The point here is probably obvious. If you are proficient in the arts of cartridge alignment or biasing tube amplifiers, pass your skills on to someone. If you have some used gear that you've just replaced, instead of looking for the highest bidder on eBay, find someone just starting out and give them a better-than-great deal, or at least generous financing terms, to begin their first high-end system.

If you work in an audio shop and have the time, show those curious kids with only pennies in their pockets what their music can sound like. Encourage them to bring in what they like—no music snobbery allowed—so they can hear it in all its glory. To them it will sound good, no matter how it was recorded. And whenever possible, promote music programs at your local schools.

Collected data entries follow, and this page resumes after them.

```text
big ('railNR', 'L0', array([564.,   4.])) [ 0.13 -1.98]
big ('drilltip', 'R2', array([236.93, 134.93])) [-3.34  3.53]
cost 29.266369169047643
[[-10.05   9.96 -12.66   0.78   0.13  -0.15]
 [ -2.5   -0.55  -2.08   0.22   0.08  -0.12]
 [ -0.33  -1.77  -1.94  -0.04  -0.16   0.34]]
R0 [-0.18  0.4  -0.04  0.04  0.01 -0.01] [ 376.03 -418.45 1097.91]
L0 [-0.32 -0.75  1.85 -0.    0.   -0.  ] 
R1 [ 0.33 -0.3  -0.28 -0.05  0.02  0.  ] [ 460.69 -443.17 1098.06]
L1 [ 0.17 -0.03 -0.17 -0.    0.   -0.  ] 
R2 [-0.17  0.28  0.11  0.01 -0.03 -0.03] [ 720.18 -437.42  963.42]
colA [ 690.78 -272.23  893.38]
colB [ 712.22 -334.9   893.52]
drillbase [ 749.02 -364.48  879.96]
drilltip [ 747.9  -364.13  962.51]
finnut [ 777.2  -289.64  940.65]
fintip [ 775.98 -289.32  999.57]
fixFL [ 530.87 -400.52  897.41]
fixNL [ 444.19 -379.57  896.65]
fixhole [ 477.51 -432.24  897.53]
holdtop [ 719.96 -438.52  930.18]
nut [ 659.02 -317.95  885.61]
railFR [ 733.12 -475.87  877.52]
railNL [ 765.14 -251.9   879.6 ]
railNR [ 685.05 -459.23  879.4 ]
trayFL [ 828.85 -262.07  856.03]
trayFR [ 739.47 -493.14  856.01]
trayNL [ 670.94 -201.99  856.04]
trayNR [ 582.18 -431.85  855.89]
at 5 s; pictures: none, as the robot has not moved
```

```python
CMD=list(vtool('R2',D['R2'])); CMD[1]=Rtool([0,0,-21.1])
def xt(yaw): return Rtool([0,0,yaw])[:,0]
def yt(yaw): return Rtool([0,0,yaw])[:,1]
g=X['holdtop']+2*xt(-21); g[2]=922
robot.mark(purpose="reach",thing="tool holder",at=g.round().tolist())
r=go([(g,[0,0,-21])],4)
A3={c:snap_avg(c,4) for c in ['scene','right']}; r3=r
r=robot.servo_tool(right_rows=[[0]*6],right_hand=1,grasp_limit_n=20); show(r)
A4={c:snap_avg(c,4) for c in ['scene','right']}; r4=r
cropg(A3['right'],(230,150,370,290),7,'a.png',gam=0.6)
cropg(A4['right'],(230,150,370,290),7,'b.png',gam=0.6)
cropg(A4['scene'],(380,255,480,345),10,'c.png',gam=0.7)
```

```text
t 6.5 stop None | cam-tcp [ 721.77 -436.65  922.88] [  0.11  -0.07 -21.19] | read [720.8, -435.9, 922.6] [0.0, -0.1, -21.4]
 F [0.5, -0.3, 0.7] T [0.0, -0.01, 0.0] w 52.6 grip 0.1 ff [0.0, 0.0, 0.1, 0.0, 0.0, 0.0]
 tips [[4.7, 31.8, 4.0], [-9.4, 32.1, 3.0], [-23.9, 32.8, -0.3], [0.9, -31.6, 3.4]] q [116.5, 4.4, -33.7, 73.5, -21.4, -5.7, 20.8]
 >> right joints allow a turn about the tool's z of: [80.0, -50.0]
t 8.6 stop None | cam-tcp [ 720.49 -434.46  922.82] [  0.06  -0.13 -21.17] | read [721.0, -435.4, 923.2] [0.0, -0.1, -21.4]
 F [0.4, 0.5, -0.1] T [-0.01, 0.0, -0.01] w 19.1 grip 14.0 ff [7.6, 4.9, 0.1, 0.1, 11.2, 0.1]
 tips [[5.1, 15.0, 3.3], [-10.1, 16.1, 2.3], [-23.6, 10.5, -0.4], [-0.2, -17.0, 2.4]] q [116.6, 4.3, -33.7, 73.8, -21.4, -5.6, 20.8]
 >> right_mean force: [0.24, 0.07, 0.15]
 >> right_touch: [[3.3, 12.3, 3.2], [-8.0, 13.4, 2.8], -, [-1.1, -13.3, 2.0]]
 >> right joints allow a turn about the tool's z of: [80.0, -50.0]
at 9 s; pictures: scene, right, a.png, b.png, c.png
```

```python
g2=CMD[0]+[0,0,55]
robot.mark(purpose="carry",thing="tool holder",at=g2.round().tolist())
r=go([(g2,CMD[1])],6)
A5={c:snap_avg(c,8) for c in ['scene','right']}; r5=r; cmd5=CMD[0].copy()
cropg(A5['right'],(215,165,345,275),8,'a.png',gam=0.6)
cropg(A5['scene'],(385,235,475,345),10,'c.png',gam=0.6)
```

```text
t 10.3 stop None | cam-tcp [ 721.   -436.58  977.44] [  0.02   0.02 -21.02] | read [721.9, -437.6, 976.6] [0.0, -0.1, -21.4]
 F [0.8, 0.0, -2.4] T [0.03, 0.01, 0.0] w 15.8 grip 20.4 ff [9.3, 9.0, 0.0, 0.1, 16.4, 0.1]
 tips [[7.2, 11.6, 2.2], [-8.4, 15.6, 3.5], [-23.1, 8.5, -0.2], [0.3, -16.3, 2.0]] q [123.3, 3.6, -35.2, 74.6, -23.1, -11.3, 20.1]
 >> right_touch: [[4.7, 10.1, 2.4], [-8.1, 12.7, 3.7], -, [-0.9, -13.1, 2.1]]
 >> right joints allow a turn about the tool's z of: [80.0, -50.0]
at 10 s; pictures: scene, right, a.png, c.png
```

Dad, you probably had no idea how important it was for me that you dragged me from room to room at that hi-fi show more than three decades ago. Thanks. And thanks, Mom—you helped me find and test the ultimate speaker cloth and brought home lots of great music. Thanks, Garland Audio and J. Gordon Holt. Thanks, Jim Moyer and Jim Haigh. Thanks also to all of the audio-equipment manufacturers who took the time to come by our store to tell stories and listen to music, knowing that there is more to this business than taking orders.

I encourage each of you to find someone, or a bunch of someones, preferably young (most Stereophile readers say their interest began when they were between 11 and 16), and become their audio mentor. And take them to the Home Entertainment 2002 show in New York City, at the Manhattan Hilton over the May 30-June 2 weekend. It will probably change their lives forever.